(Andrzej Wajda, 1958)
Ashes and Diamonds is the most accomplished (and consequently beautiful) of Wajda's mid-50s war films, but it's also his most obtuse for the viewer far separated from the political realities which inform it onscreen and off. Even though Americans have not been widely exposed to the experience of Poland during the second World War, it's easy enough to identify the struggle - Nazis bad, non-Germans good. Even the experiences of the soldiers in Kanal are clearly laid out within the framework of the film, so the average person with a casual knowledge of world history has an easy way into the film's universe.
Ashes and Diamonds, on the other hand, is set after the Germans have surrendered, when the Polish faced a new, far more complex struggle between the pro-Soviet Communist regime that was being installed and the freedom fighters who were looking to bring true democracy to the decimated country. To make things more complicated, the film was shot while that regime (albeit a thawed post-Stalin one) was still in power, meaning the filmmaker's true sentiments (and presumably those of most of the film's audience) - which unquestionably lay with the Polish Home Army resistance fighters - needed to be obscured. This paved the way for a film that is flawed propaganda in the most invigorating way. Wadja's depiction of the resistance fighters and their enemies is incredibly complex. We are clearly meant to root for Maciek; he's struggling for what he believes is right and we see much of the film from his perspective. But we are introduced to him as he kills innocent people. We see the damage he has caused, yet we are given a portrait of the Communists as useless bureaucrats and compromised patriots, concerned with appearances and their own survival (and advancement) more than their fellow Poles. This is emphasized by the juxtaposition of Maciek and Szczuka dying alone as the party in the hotel reaches its apex.

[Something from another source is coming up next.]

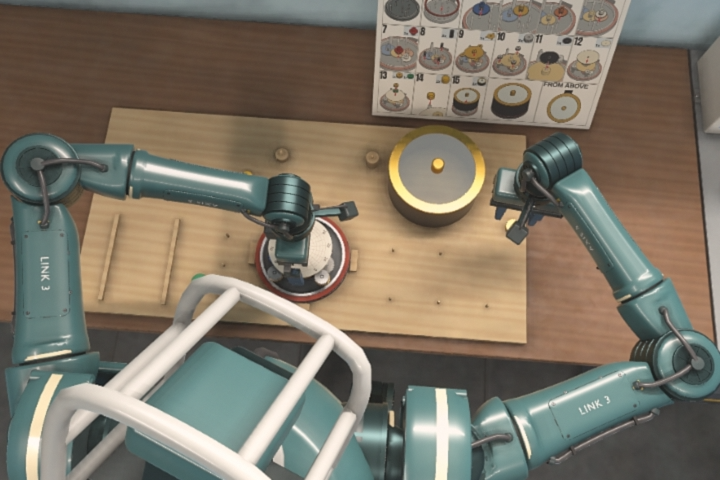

The tightwire act muddies the film's message for the modern American viewer (i.e. me), but it must have been clear as day to the Polish and surrounding Europeans when the film was released. This begs the question of how successful a film can be when its context must be understood for it to be appreciated. In my opinion, very, since technically every great movie needs the context of one culture or another. Add onto this political significance the sheer beauty of the film in moments both expected (Maciek's walk through the burned church, the lit vodka glasses) and not (the reflection of the fireworks as Szczuka lays in the streets), and Ashes and Diamonds becomes Wadja's essential film, even if I initially enjoyed it less than the other two films in the "trilogy."